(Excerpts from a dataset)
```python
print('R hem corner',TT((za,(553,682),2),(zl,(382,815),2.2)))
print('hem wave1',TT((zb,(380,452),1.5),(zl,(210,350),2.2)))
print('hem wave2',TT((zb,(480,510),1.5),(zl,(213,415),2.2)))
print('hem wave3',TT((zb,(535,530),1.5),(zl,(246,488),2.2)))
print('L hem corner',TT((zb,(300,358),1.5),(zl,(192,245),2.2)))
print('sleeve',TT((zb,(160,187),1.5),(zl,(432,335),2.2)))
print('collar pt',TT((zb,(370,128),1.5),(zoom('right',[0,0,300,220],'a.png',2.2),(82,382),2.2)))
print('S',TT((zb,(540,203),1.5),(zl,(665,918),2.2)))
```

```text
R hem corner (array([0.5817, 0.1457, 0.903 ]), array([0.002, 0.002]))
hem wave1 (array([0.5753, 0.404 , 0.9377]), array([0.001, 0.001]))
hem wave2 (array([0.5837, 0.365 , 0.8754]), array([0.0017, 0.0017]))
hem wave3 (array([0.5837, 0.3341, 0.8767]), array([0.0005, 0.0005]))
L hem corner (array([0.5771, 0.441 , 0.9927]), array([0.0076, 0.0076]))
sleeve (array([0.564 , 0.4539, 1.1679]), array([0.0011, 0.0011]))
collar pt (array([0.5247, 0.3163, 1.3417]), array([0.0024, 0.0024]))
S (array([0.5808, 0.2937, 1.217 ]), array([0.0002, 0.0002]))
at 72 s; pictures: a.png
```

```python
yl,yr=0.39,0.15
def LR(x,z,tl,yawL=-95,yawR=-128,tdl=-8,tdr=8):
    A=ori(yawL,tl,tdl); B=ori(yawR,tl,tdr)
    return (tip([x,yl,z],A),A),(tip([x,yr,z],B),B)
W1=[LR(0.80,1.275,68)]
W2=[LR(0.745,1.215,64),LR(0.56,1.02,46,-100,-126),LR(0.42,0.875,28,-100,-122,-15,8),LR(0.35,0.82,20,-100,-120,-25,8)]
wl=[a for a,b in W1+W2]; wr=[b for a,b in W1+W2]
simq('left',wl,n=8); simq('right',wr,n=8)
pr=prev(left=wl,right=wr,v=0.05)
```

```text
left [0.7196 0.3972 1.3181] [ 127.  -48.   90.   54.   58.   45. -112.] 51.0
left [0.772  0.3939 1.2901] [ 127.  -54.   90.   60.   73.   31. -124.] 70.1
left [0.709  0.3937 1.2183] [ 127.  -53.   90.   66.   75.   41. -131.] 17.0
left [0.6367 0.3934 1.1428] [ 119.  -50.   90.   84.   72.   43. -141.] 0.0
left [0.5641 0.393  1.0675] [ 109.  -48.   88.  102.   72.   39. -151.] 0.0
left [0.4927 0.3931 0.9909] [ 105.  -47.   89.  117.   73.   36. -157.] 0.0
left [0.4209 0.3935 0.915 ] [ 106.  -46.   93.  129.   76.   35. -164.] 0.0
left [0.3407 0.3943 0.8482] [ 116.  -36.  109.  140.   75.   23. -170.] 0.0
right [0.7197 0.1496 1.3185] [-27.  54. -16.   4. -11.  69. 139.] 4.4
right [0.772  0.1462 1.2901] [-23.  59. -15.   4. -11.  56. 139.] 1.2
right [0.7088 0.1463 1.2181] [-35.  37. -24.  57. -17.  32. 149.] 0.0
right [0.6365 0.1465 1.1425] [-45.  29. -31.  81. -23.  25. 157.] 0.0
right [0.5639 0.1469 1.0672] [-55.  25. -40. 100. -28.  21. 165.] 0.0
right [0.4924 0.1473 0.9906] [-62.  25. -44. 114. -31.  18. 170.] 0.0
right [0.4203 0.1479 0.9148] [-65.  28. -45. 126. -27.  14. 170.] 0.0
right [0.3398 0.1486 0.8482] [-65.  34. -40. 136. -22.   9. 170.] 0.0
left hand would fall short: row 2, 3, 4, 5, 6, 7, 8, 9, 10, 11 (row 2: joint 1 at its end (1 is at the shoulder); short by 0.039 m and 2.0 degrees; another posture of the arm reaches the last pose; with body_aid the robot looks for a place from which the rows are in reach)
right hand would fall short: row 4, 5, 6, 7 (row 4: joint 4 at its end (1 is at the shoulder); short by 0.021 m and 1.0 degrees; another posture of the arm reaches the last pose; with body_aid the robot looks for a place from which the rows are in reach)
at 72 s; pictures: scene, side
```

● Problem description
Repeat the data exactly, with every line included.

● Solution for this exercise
```python
print('R hem corner',TT((za,(553,682),2),(zl,(382,815),2.2)))
print('hem wave1',TT((zb,(380,452),1.5),(zl,(210,350),2.2)))
print('hem wave2',TT((zb,(480,510),1.5),(zl,(213,415),2.2)))
print('hem wave3',TT((zb,(535,530),1.5),(zl,(246,488),2.2)))
print('L hem corner',TT((zb,(300,358),1.5),(zl,(192,245),2.2)))
print('sleeve',TT((zb,(160,187),1.5),(zl,(432,335),2.2)))
print('collar pt',TT((zb,(370,128),1.5),(zoom('right',[0,0,300,220],'a.png',2.2),(82,382),2.2)))
print('S',TT((zb,(540,203),1.5),(zl,(665,918),2.2)))
```

```text
R hem corner (array([0.5817, 0.1457, 0.903 ]), array([0.002, 0.002]))
hem wave1 (array([0.5753, 0.404 , 0.9377]), array([0.001, 0.001]))
hem wave2 (array([0.5837, 0.365 , 0.8754]), array([0.0017, 0.0017]))
hem wave3 (array([0.5837, 0.3341, 0.8767]), array([0.0005, 0.0005]))
L hem corner (array([0.5771, 0.441 , 0.9927]), array([0.0076, 0.0076]))
sleeve (array([0.564 , 0.4539, 1.1679]), array([0.0011, 0.0011]))
collar pt (array([0.5247, 0.3163, 1.3417]), array([0.0024, 0.0024]))
S (array([0.5808, 0.2937, 1.217 ]), array([0.0002, 0.0002]))
at 72 s; pictures: a.png
```

```python
yl,yr=0.39,0.15
def LR(x,z,tl,yawL=-95,yawR=-128,tdl=-8,tdr=8):
    A=ori(yawL,tl,tdl); B=ori(yawR,tl,tdr)
    return (tip([x,yl,z],A),A),(tip([x,yr,z],B),B)
W1=[LR(0.80,1.275,68)]
W2=[LR(0.745,1.215,64),LR(0.56,1.02,46,-100,-126),LR(0.42,0.875,28,-100,-122,-15,8),LR(0.35,0.82,20,-100,-120,-25,8)]
wl=[a for a,b in W1+W2]; wr=[b for a,b in W1+W2]
simq('left',wl,n=8); simq('right',wr,n=8)
pr=prev(left=wl,right=wr,v=0.05)
```

```text
left [0.7196 0.3972 1.3181] [ 127.  -48.   90.   54.   58.   45. -112.] 51.0
left [0.772  0.3939 1.2901] [ 127.  -54.   90.   60.   73.   31. -124.] 70.1
left [0.709  0.3937 1.2183] [ 127.  -53.   90.   66.   75.   41. -131.] 17.0
left [0.6367 0.3934 1.1428] [ 119.  -50.   90.   84.   72.   43. -141.] 0.0
left [0.5641 0.393  1.0675] [ 109.  -48.   88.  102.   72.   39. -151.] 0.0
left [0.4927 0.3931 0.9909] [ 105.  -47.   89.  117.   73.   36. -157.] 0.0
left [0.4209 0.3935 0.915 ] [ 106.  -46.   93.  129.   76.   35. -164.] 0.0
left [0.3407 0.3943 0.8482] [ 116.  -36.  109.  140.   75.   23. -170.] 0.0
right [0.7197 0.1496 1.3185] [-27.  54. -16.   4. -11.  69. 139.] 4.4
right [0.772  0.1462 1.2901] [-23.  59. -15.   4. -11.  56. 139.] 1.2
right [0.7088 0.1463 1.2181] [-35.  37. -24.  57. -17.  32. 149.] 0.0
right [0.6365 0.1465 1.1425] [-45.  29. -31.  81. -23.  25. 157.] 0.0
right [0.5639 0.1469 1.0672] [-55.  25. -40. 100. -28.  21. 165.] 0.0
right [0.4924 0.1473 0.9906] [-62.  25. -44. 114. -31.  18. 170.] 0.0
right [0.4203 0.1479 0.9148] [-65.  28. -45. 126. -27.  14. 170.] 0.0
right [0.3398 0.1486 0.8482] [-65.  34. -40. 136. -22.   9. 170.] 0.0
left hand would fall short: row 2, 3, 4, 5, 6, 7, 8, 9, 10, 11 (row 2: joint 1 at its end (1 is at the shoulder); short by 0.039 m and 2.0 degrees; another posture of the arm reaches the last pose; with body_aid the robot looks for a place from which the rows are in reach)
right hand would fall short: row 4, 5, 6, 7 (row 4: joint 4 at its end (1 is at the shoulder); short by 0.021 m and 1.0 degrees; another posture of the arm reaches the last pose; with body_aid the robot looks for a place from which the rows are in reach)
at 72 s; pictures: scene, side
```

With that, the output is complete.